Muitas vezes, são as coisas estranhas que recordamos das pessoas (do passado) que fazem parte das nossas vidas. Por essa razão … nunca seja normal.
Eu pagaria um bom dinheiro para voltar a comer o caril de merda do meu avô, aguado, que rebenta com o teto da sua boca.
Ainda lhe sinto o cheiro se pensar nisso. Definitivamente ainda consigo sentir o sabor do seu caril.
Sempre me senti segura com o seu cheiro. Só falava de coisas de que tinha conhecimento e nunca dava uma opinião. Sobretudo sobre as pessoas.
Aprendi que, na maioria das vezes, só vemos a fachada. E formar opiniões sobre fachadas é perigoso. Perdemos muito do que é real.
Fazia um som com a boca quando a língua chupava os dentes e puxava um sopro de desdém pela língua (quase como um chilrear de pássaro). Se esse som surgisse, você sabia que estava a ser julgado como um tolo. E era melhor calar-se ou verificar os seus factos.
A minha avó era uma cozinheira espetacular. Acho que herdei dela os genes para cozinhar. Mas só o meu avô cozinhava o seu caril de sábado de manhã. Não deixava a minha avó aproximar-se dele.
Era horrível.
Ele fê-lo todos os sábados durante 40 anos ou mais, como um relógio, e nunca mudou ou melhorou. Mas eu adorava partilhar a experiência com ele.

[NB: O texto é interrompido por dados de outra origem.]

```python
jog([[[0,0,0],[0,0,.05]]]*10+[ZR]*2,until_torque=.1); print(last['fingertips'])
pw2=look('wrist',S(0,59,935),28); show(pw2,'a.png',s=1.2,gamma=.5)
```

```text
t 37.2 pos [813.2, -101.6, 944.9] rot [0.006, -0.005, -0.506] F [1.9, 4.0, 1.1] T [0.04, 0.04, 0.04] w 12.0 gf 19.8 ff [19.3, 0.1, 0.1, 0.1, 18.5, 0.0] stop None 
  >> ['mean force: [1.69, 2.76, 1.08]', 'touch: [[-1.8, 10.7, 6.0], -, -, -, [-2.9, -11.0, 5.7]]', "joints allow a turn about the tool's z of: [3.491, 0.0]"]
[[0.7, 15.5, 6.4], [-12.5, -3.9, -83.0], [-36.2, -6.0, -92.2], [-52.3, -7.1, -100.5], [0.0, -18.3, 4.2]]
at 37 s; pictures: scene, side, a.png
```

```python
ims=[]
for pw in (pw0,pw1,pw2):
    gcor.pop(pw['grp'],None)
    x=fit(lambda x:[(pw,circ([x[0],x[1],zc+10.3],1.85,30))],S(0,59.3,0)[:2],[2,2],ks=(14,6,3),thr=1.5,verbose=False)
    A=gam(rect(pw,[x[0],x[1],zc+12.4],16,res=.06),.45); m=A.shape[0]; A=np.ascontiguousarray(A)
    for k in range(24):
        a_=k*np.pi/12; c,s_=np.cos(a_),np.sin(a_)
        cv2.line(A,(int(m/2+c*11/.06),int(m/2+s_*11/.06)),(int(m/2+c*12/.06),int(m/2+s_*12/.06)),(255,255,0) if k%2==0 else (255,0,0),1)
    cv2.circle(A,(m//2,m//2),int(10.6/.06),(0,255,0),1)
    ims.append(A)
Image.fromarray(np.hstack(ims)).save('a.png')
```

Acabei por ter autorização para cortar a cenoura. Uma grande. Não duas. Nunca duas. Iria estragar o caril. Na minha primeira tentativa, tinha cerca de 12 anos, cortei-a em brunoise. Perfeitamente. Paulo tinha-me ensinado a cortar legumes. Fiquei muito orgulhoso do meu esforço.
“O que é isso?”, perguntou.
“Brunoise de cenoura”, respondi-lhe.
“O que é que eu pedi?”, perguntou.
“Uma cenoura cortada em rodelas grossas. Mas assim é melhor”, respondi-lhe indignado.
(Inspiração e som de chilreio de pássaro)
“Esperemos que haja outra cenoura no frigorífico”, respondeu. E havia. Ou o seu caril de merda teria sido arruinado.